Blind estimation and correction of microarray batch effect

Abstract

Microarray batch effect (BE) has been the primary bottleneck for large-scale integration of data from multiple experiments. Current BE correction methods either need known batch identities (ComBat) or have the potential to overcorrect, by removing true but unknown biological differences (Surrogate Variable Analysis SVA). It is well known that experimental conditions such as array or reagent batches, PCR amplification or ozone levels can affect the measured expression levels; often the direction of perturbation of the measured expression is the same in different datasets. However, there are no BE correction algorithms that attempt to estimate the individual effects of technical differences and use them to correct expression data. In this manuscript, we show that a set of signatures, each of which is a vector the length of the number of probes, calculated on a reference set of microarray samples can predict much of the batch effect in other validation sets. We present a rationale of selecting a reference set of samples designed to estimate technical differences without removing biological differences. Putting both together, we introduce the Batch Effect Signature Correction (BESC) algorithm that uses the BES calculated on the reference set to efficiently predict and remove BE. Using two independent validation sets, we show that BESC is capable of removing batch effect without removing unknown but true biological differences. Much of the variations due to batch effect is shared between different microarray datasets. That shared information can be used to predict signatures (i.e. directions of perturbation) due to batch effect in new datasets. The correction can be precomputed without using the samples to be corrected (blind), done on each sample individually (single sample) and corrects only known technical effects without removing known or unknown biological differences (conservative). Those three characteristics make it ideal for high-throughput correction of samples for a microarray data repository. We also compare the performance of BESC to three other batch correction methods: SVA, Removing Unwanted Variation (RUV) and Hidden Covariates with Prior (HCP). An R Package besc implementing the algorithm is available from http://explainbio.com.

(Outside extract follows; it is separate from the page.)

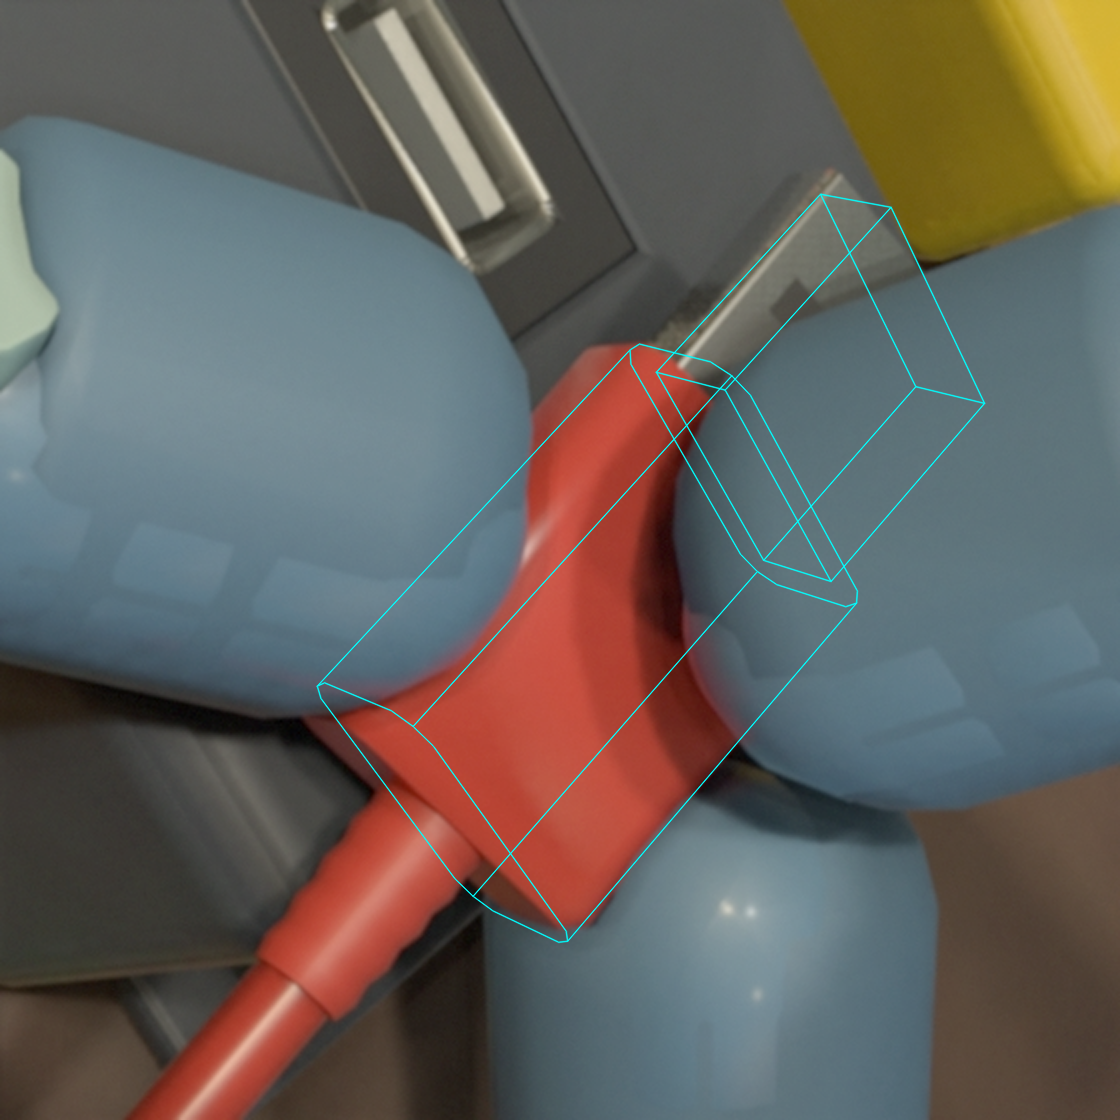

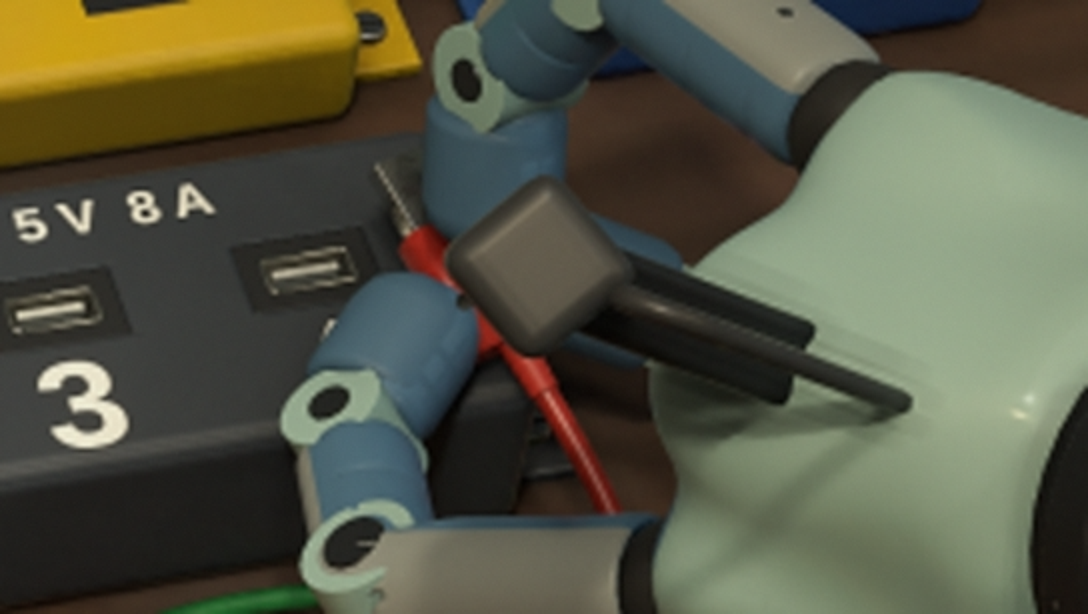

Fig 1. Cross-validated performance on reference set.

The cross-validated Distance Ratio Score (DRS) for the reference set vs. the number of Batch Effect Signatures (BES) used for the correction. Higher DRS indicate lower levels of batch effect. The DRS reaches a maximum for 30 BES.

Fig 2. Performance on validation set 1.

a) DRS for the validation set 1 using BESC, SVA, RUV and HCP and the permuted null BES b) Contribution of variance due to organ-type, calculated using PVCA c) Number of genes differentially ex-pressed between male and female samples at various levels of correction.

Fig 3. Performance on validation set 2.

a) DRS for the validation set 2 using BESC, SVA, RUV and HCP and the permuted null BES b) Contribution of variance due to disease status, calculated using PVCA c) Number of genes differentially expressed between MSI and MSS samples at various levels of correction by BESC, SVA, RUV and HCP.